Parson Obama, that well-known moral crusader who praised Ted Kennedy as an “extraordinary leader” and Barney Frank as “a fierce advocate for the people of Massachusetts and Americans everywhere who needed a voice,” may indeed have been so indignant over Petraeus’s affair that he accepted his resignation with alacrity. On the other hand, maybe his willingness to see the last of Petraeus had something to do with the statement that the CIA issued on October 26: “No one at any level in the CIA told anybody not to help those in need; claims to the contrary are simply inaccurate.”
This came after Fox News had reported that same day that “sources who were on the ground in Benghazi that an urgent request from the CIA annex for military back-up during the attack on the U.S. consulate and subsequent attack several hours later on the annex itself was denied by the CIA chain of command — who also told the CIA operators twice to ‘stand down’ rather than help the ambassador’s team when shots were heard at approximately 9:40 p.m. in Benghazi on Sept. 11.”
But if it wasn’t Petraeus who ordered that no help be given to Ambassador Chris Stevens and his staff when jihadists attacked the embassy, the order would have had to come from someone who outranked even the director of the agency. Thus Petraeus’s denial that the order had come from him pointed the finger directly at Barack Obama. And while the mainstream media buried that fact before the election, probably the House Foreign Affairs Committee would have asked Petraeus just who did give the order.
For surely it was just a coincidence that Petraeus resigned on Thursday, the very same day that Fox News reported that the Foreign Affairs Committee was planning to call him to testify at their Benghazi hearings, along with Director of National Intelligence James Clapper and Matt Olsen, the director of the National Counterterrorism Center. Surely that had nothing to do with Petraeus’s decision to submit his resignation. This couldn’t have had anything to do with his quitting. It is much more likely indeed that suddenly, just as the news that he was going to be summoned to testify came in to his office, Petraeus was overcome with remorse over his affair, and decided – although apparently the affair began some time ago, since there were rumors about it while he was still in Afghanistan – that Thursday was the day, right then and there, to come clean and resign his position.
The preposterousness of this scenario is obvious. And the convenience of the timing for Barack Obama cannot be overlooked.
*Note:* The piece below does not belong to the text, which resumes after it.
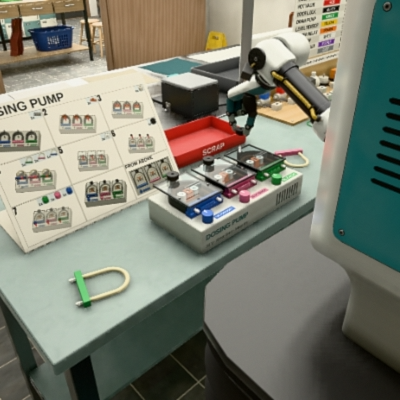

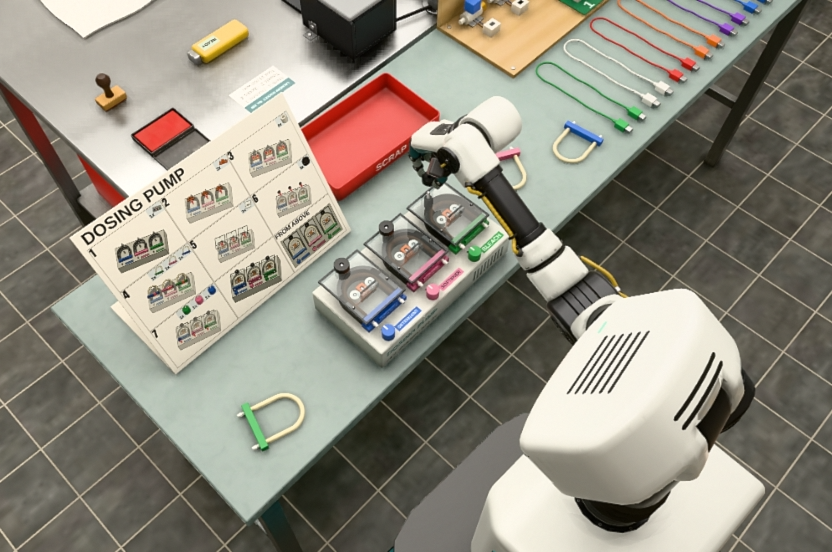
Now Petraeus will not be testifying at the House hearings, and so, barring a subpoena, the primary witness to who ordered the CIA to stand down in Benghazi has been removed.
The transparently flimsy justification given for the resignation is also troubling, reminiscent as it is of the charges that Stalin suddenly brought against his former friends and comrades in the Soviet Union of the 1930s, when overnight heroes of the revolution became hated class enemies. That a Democrat administration as socially to the Left as Obama’s would use a charge of adultery as an excuse to remove a hitherto respected public official already strains credulity well beyond the breaking point. It also has more than a whiff of totalitarian-style denunciations and purges. Will a show trial follow?
And the worst part of all this is that the election is over, the opposition to Obama is reeling and toothless, and clearly the man believes that he can behave this way without worrying about any accountability. And he is probably right.
Robert Spencer
Source: http://frontpagemag.com/2012/robert-spencer/the-convenient-resignation-of-general-petraeus/
Copyright - Original materials copyright (c) by the authors.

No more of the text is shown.